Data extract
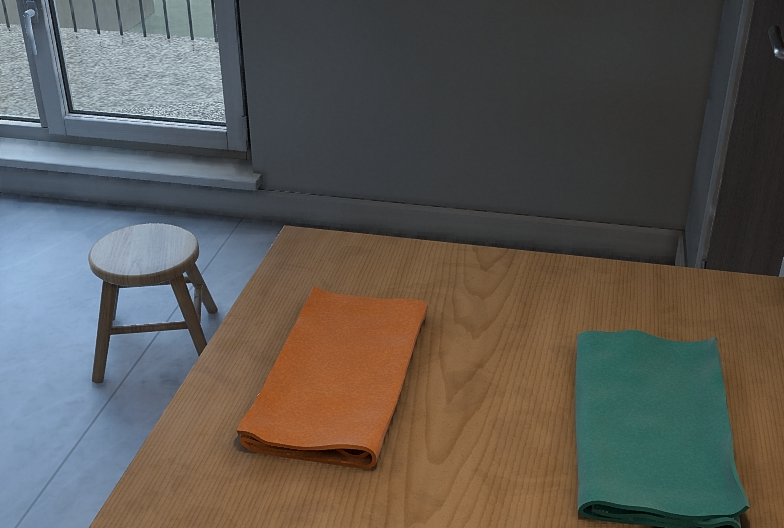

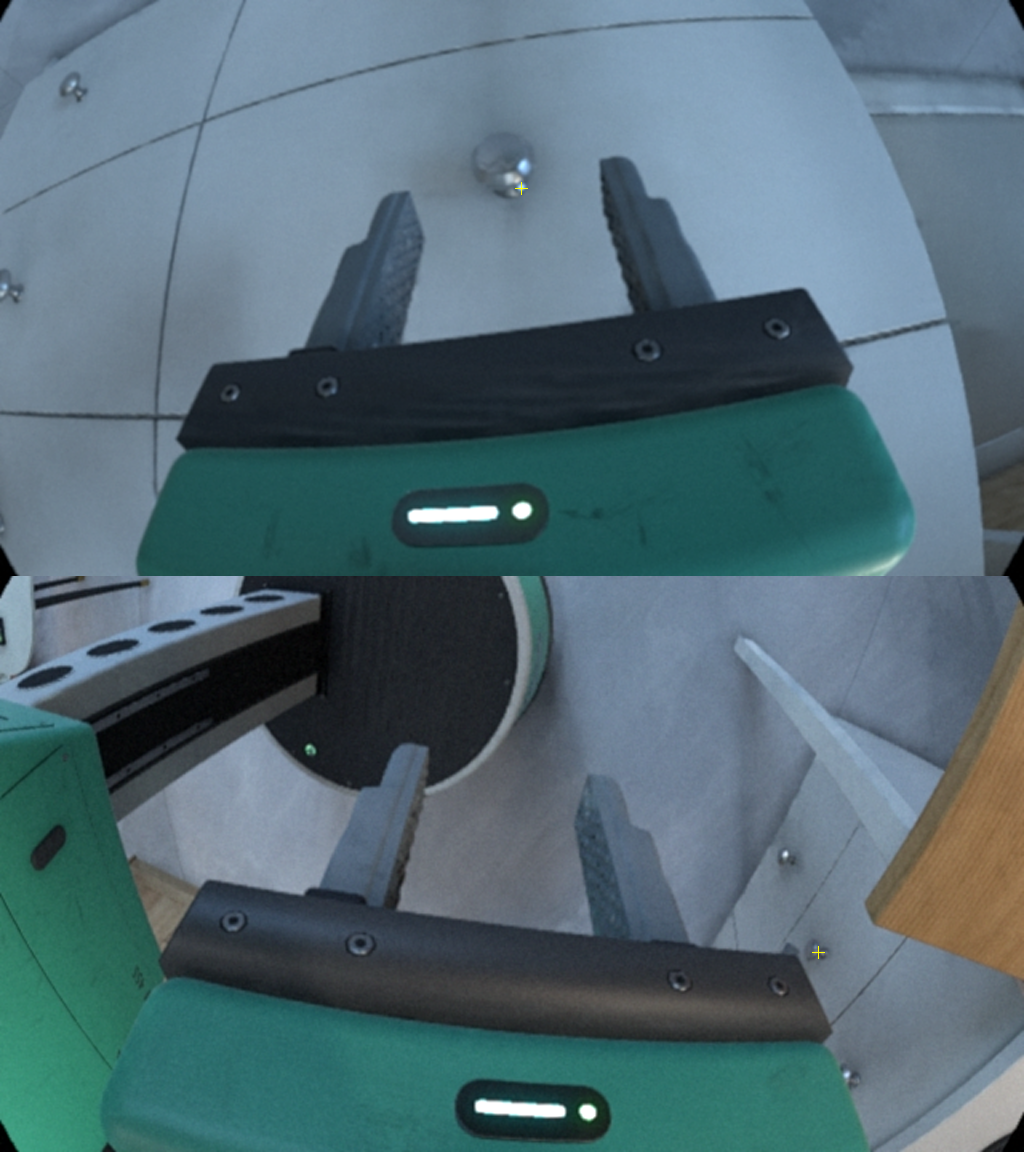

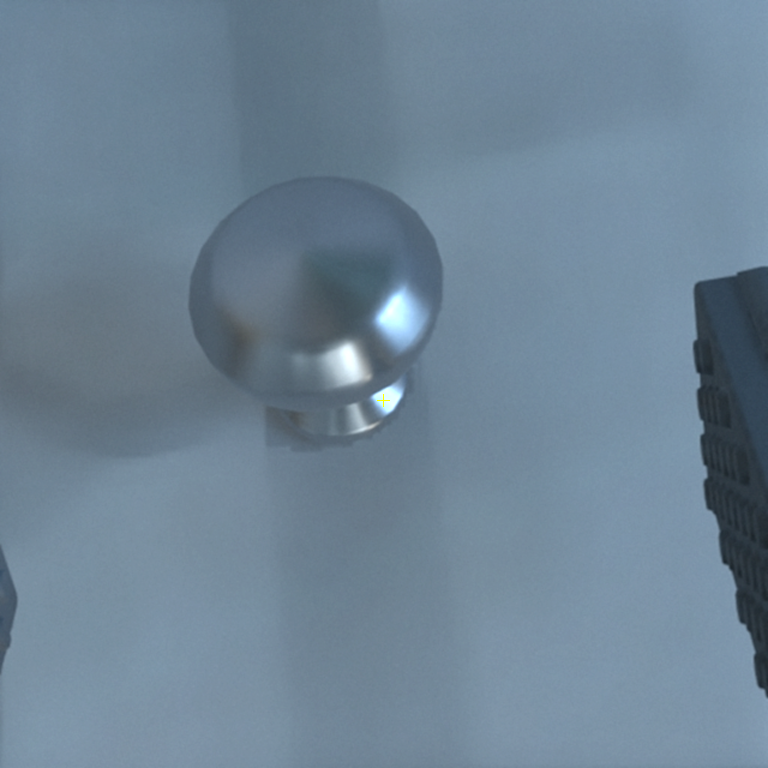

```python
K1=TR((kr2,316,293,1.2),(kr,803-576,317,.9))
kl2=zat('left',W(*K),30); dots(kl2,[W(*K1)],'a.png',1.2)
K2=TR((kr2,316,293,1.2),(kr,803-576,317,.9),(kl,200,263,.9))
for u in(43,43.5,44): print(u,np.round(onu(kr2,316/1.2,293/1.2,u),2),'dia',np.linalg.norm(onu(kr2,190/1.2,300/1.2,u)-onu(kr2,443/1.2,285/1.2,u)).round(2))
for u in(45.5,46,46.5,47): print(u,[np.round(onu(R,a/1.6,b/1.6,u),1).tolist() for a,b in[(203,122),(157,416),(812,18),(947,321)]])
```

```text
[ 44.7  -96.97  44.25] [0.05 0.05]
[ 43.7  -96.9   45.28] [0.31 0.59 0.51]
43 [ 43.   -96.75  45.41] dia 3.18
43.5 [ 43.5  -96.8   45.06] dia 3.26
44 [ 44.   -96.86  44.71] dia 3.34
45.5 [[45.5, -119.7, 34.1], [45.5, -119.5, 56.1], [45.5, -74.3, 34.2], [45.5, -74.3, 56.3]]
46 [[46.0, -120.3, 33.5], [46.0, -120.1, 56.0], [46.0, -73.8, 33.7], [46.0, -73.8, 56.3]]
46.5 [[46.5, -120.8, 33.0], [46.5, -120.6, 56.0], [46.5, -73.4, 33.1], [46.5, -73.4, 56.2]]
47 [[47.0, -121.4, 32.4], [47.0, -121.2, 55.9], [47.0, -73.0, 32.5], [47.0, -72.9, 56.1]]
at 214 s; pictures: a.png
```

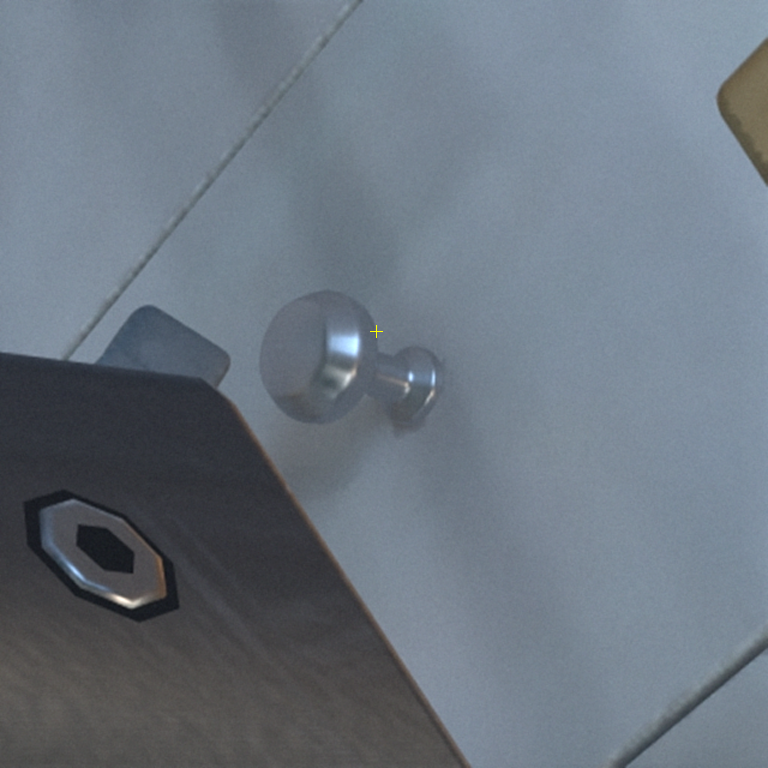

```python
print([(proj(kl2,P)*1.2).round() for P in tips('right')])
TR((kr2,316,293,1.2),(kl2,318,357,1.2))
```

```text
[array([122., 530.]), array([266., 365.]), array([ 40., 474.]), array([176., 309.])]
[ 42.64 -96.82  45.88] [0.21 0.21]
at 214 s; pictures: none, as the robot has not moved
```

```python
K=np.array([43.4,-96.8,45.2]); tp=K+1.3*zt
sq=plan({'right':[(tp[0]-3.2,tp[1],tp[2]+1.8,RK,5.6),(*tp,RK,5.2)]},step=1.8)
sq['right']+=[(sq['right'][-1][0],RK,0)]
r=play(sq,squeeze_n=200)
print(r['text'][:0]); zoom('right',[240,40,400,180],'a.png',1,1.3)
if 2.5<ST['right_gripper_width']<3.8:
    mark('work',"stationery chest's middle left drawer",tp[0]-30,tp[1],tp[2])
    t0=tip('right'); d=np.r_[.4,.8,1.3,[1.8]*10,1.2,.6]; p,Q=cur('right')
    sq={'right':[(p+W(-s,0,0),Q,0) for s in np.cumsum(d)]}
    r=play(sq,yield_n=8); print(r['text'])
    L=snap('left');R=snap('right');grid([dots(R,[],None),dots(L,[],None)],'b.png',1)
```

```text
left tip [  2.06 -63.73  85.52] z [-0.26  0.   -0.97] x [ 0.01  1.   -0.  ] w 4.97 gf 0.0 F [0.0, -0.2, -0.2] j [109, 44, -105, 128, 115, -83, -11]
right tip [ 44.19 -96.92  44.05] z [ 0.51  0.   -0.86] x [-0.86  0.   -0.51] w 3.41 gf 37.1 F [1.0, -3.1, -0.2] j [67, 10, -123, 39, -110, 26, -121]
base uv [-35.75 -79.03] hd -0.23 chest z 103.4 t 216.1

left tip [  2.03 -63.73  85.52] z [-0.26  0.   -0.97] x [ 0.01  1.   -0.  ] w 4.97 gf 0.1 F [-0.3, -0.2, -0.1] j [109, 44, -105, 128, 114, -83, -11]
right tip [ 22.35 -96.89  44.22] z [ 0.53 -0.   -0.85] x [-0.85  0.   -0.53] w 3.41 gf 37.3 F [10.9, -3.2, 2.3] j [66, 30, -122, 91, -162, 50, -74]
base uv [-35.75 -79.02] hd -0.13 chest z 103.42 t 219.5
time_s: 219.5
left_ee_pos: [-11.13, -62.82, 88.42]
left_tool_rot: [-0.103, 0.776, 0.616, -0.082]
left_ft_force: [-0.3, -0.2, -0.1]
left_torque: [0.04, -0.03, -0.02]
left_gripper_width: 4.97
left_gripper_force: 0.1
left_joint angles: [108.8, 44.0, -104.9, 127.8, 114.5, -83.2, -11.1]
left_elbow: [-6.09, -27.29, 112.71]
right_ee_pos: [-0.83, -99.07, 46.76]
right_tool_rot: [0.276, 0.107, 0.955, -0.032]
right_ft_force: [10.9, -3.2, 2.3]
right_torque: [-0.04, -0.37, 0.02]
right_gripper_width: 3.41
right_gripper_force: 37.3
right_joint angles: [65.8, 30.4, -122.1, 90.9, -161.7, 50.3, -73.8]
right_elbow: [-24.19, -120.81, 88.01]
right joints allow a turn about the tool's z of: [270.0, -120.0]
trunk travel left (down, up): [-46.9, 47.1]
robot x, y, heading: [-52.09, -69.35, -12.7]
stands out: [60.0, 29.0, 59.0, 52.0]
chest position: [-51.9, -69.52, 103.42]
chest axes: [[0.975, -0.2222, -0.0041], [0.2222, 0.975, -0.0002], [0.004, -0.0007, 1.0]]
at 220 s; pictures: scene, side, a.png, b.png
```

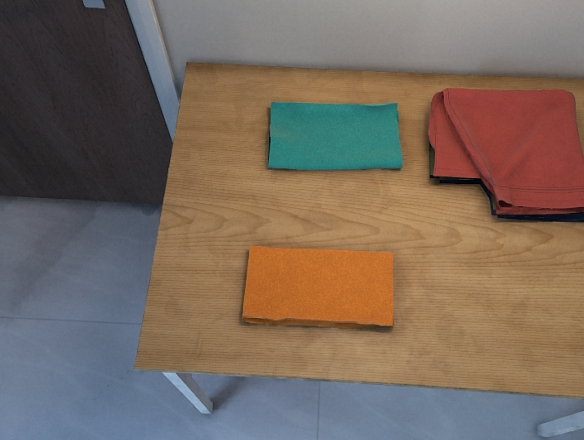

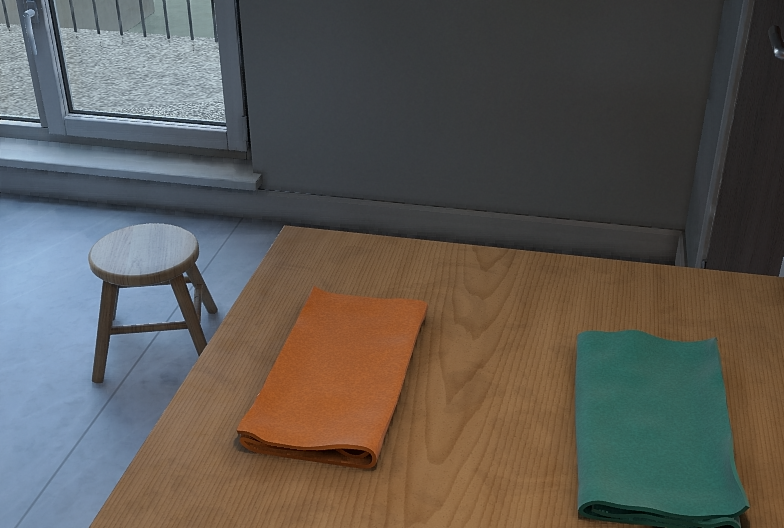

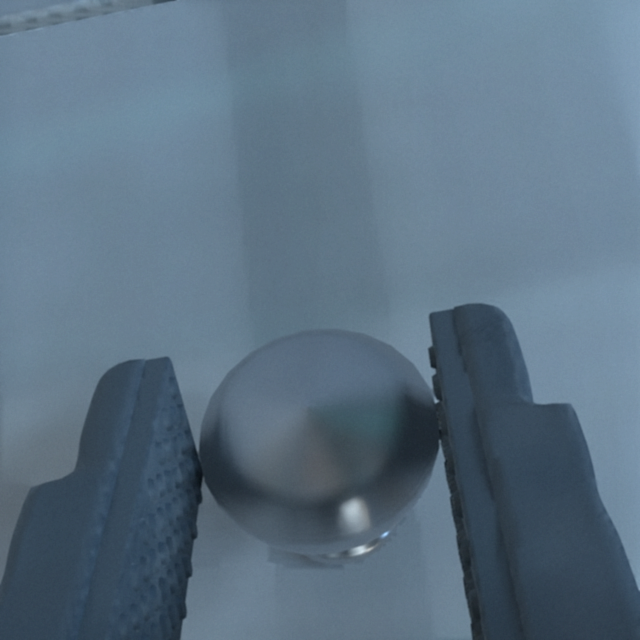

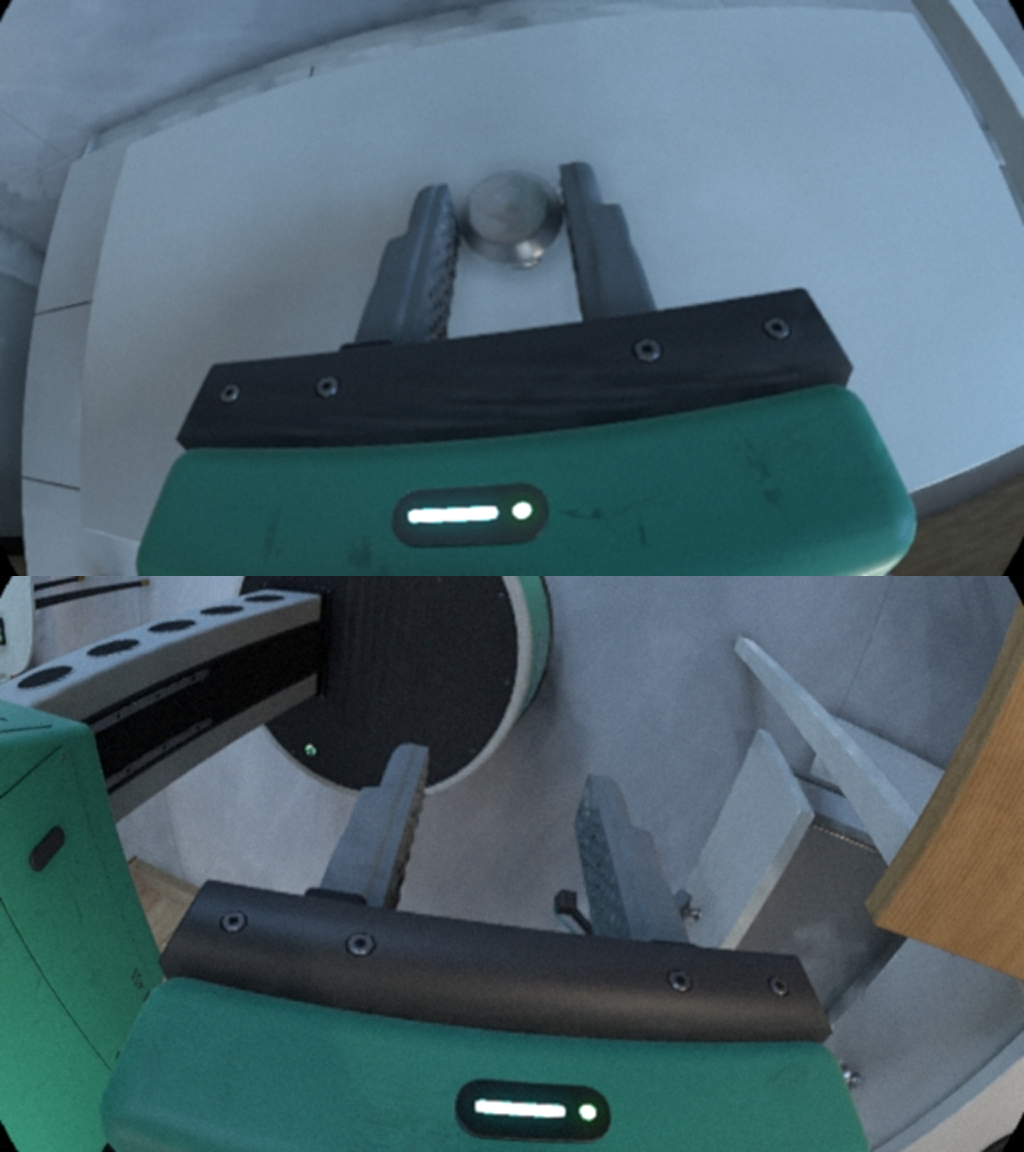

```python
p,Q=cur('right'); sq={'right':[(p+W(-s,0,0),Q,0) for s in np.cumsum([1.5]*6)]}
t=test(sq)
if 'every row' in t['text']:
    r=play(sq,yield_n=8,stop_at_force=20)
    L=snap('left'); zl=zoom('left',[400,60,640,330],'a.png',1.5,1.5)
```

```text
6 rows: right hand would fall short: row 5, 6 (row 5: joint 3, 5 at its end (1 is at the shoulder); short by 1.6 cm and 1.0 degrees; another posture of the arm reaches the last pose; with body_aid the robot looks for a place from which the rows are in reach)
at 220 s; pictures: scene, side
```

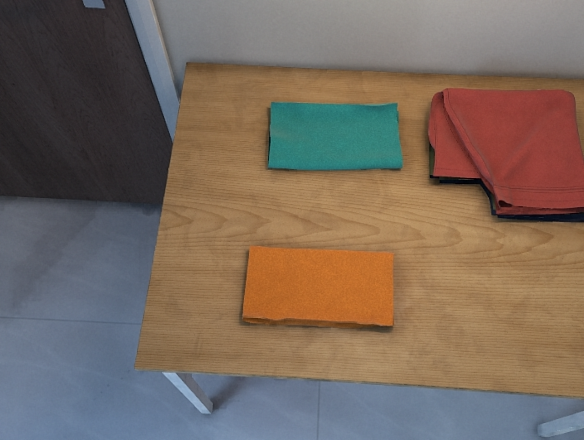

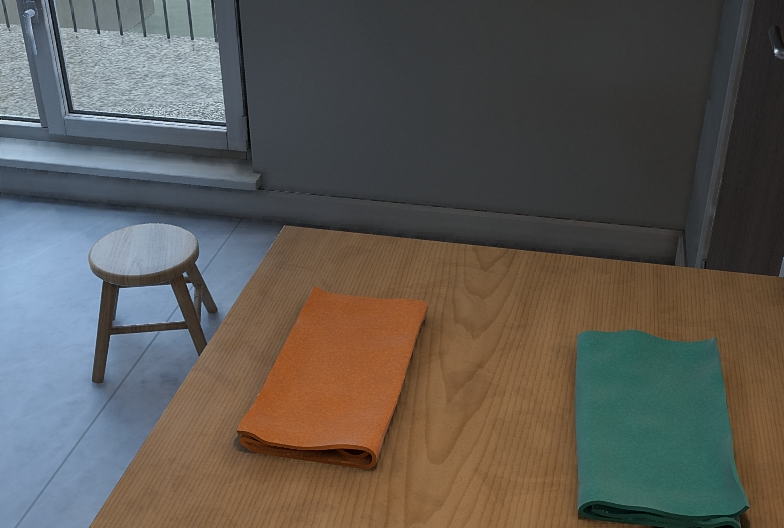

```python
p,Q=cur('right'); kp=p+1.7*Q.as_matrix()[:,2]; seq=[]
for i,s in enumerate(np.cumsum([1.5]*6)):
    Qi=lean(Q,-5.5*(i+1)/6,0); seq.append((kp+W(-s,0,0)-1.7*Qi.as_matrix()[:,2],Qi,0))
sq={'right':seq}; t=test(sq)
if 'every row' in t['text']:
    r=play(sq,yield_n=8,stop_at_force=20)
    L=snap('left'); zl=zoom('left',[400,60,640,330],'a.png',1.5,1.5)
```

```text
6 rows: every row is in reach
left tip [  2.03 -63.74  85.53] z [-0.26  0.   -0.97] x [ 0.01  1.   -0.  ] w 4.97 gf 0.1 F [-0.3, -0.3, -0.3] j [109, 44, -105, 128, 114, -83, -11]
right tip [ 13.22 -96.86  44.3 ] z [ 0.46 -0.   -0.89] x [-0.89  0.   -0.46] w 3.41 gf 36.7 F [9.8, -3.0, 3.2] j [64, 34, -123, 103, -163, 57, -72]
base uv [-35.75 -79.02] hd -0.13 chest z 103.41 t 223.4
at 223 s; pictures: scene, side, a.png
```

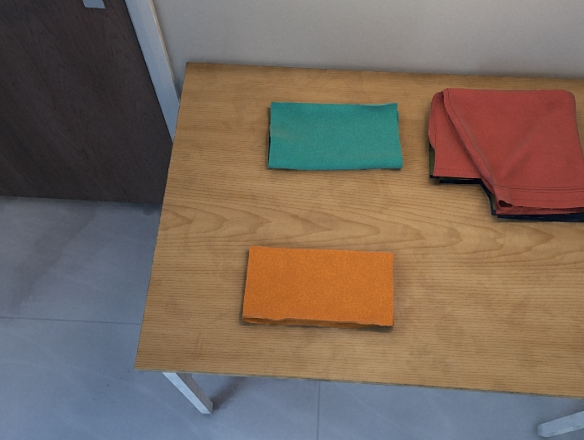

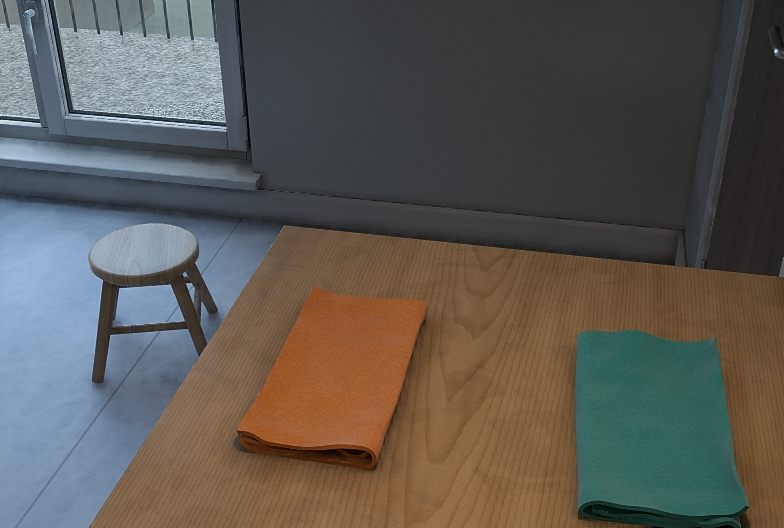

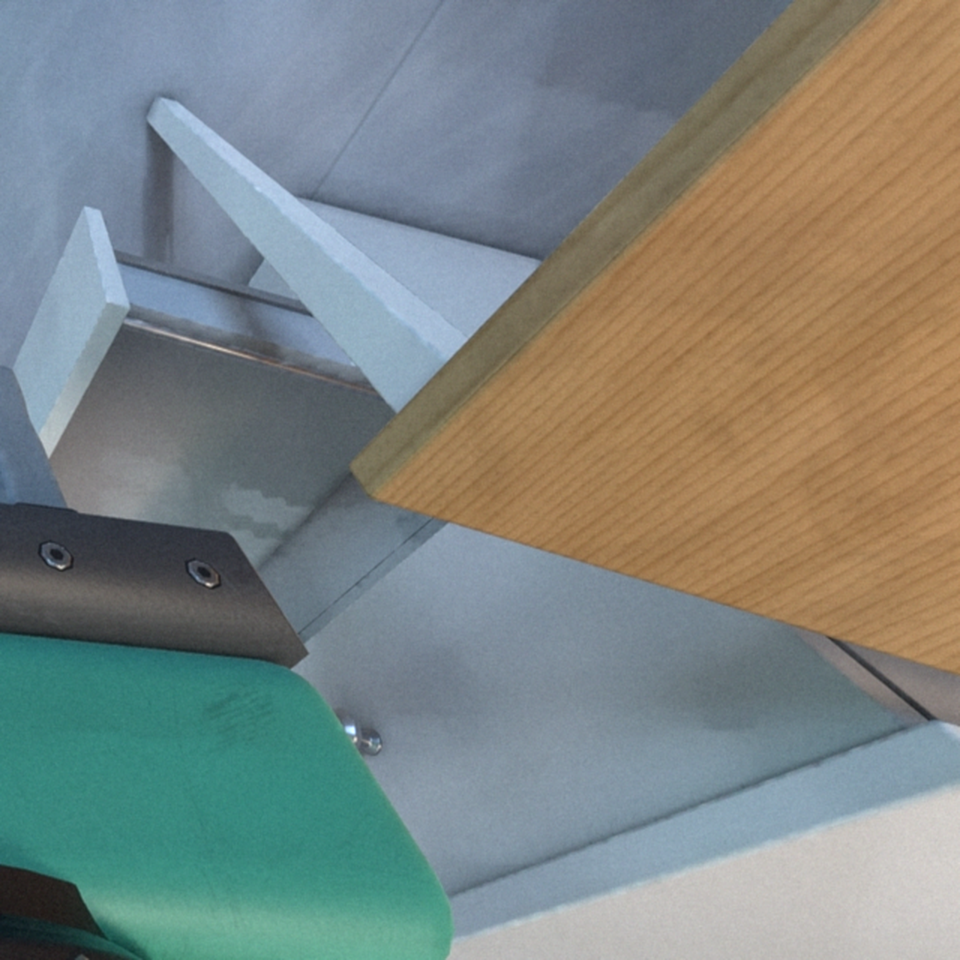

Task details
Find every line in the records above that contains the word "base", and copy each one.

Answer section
base uv [-35.75 -79.03] hd -0.23 chest z 103.4 t 216.1
base uv [-35.75 -79.02] hd -0.13 chest z 103.42 t 219.5
base uv [-35.75 -79.02] hd -0.13 chest z 103.41 t 223.4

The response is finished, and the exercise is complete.